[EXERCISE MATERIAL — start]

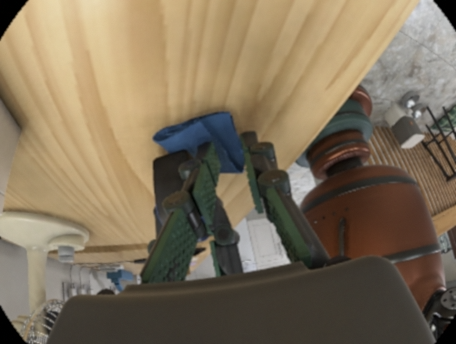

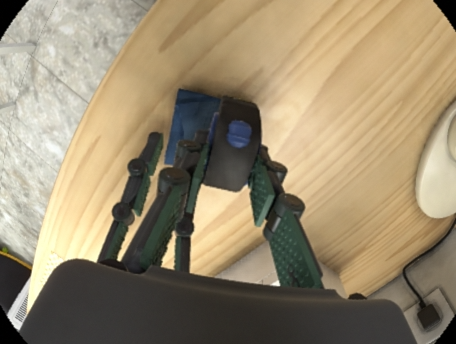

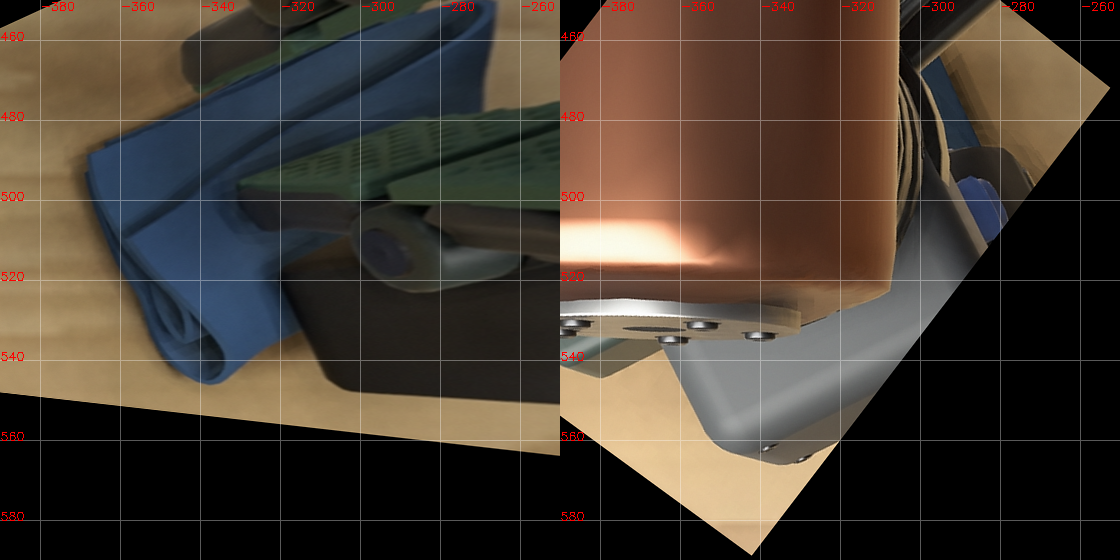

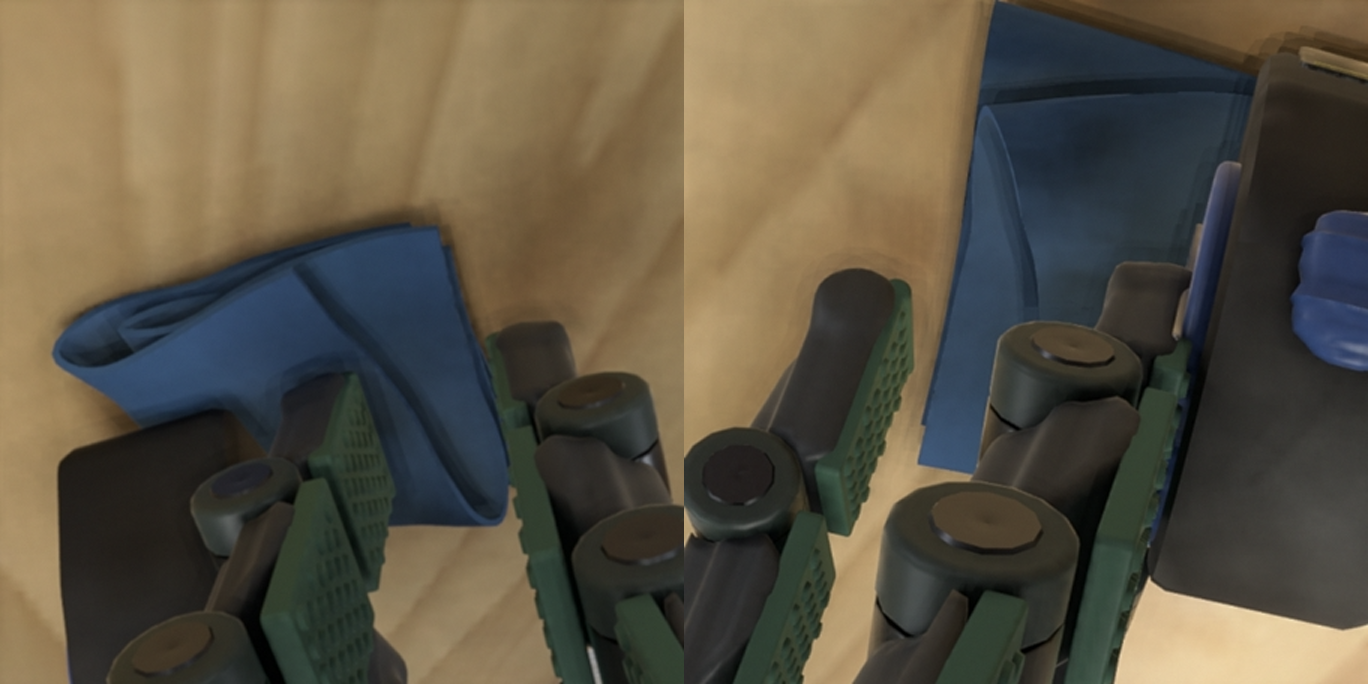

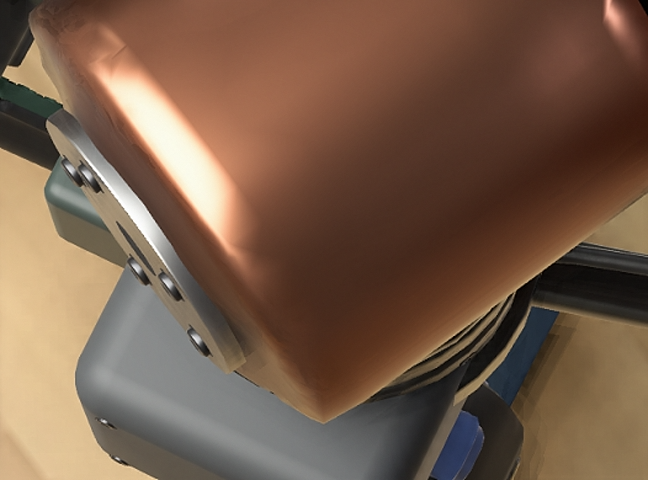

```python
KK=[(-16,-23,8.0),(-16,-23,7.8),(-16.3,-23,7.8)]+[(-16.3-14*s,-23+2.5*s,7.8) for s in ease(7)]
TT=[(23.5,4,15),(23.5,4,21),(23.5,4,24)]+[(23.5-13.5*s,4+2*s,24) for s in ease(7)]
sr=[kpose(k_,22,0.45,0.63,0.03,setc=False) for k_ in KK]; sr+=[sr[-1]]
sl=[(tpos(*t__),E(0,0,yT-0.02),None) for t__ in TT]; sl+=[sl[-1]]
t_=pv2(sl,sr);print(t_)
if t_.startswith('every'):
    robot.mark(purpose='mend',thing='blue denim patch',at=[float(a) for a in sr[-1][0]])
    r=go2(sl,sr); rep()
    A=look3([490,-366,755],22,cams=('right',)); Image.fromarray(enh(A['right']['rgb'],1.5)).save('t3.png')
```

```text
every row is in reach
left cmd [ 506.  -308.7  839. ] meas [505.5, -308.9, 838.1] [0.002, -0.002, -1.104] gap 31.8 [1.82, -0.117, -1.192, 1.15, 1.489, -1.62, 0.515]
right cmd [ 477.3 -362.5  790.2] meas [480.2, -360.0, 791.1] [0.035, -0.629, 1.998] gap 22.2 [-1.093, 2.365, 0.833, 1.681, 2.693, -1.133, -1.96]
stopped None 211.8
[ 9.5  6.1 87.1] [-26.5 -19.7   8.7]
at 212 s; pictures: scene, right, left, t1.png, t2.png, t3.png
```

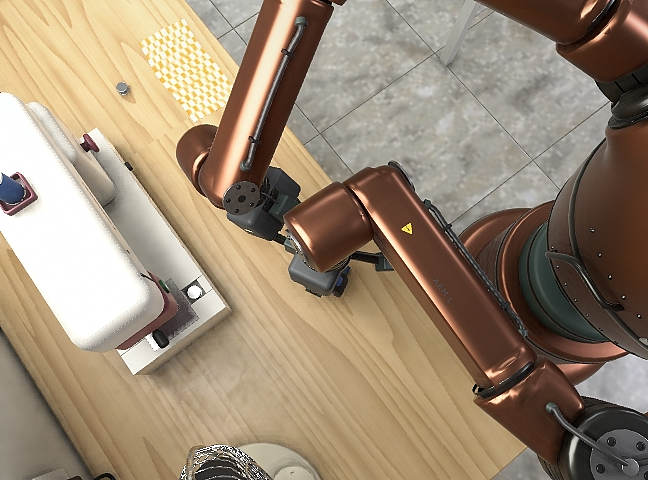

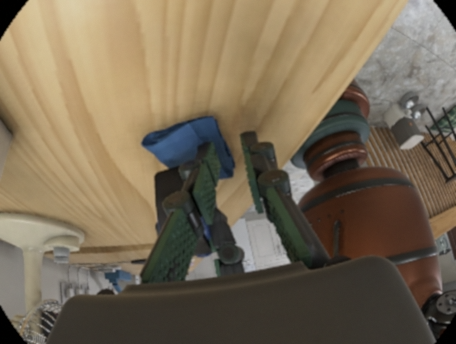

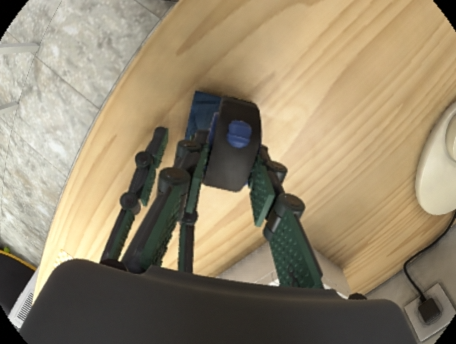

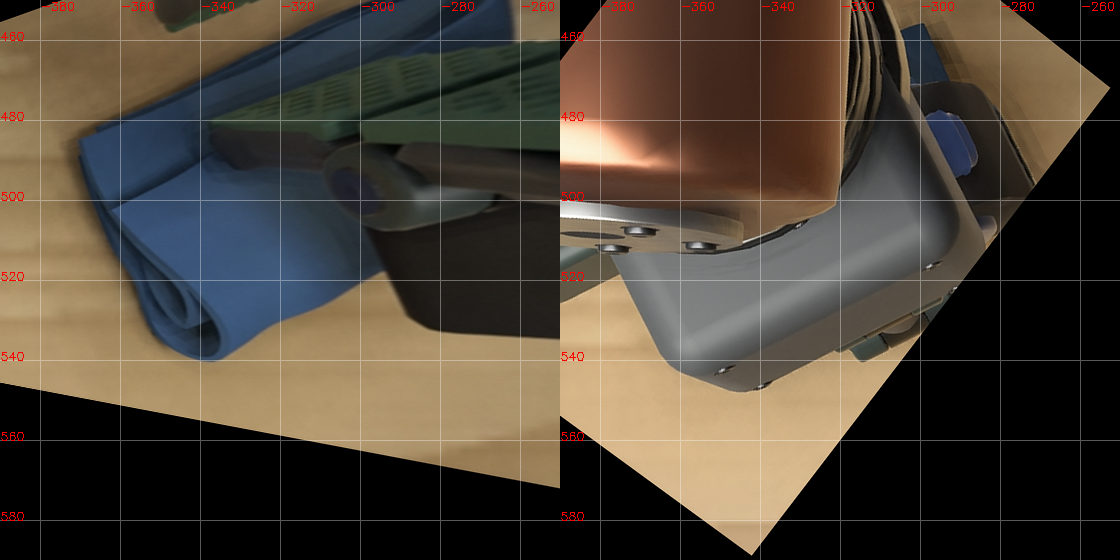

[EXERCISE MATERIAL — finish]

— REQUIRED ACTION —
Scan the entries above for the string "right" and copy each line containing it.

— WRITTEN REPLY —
    A=look3([490,-366,755],22,cams=('right',)); Image.fromarray(enh(A['right']['rgb'],1.5)).save('t3.png')
right cmd [ 477.3 -362.5  790.2] meas [480.2, -360.0, 791.1] [0.035, -0.629, 1.998] gap 22.2 [-1.093, 2.365, 0.833, 1.681, 2.693, -1.133, -1.96]
at 212 s; pictures: scene, right, left, t1.png, t2.png, t3.png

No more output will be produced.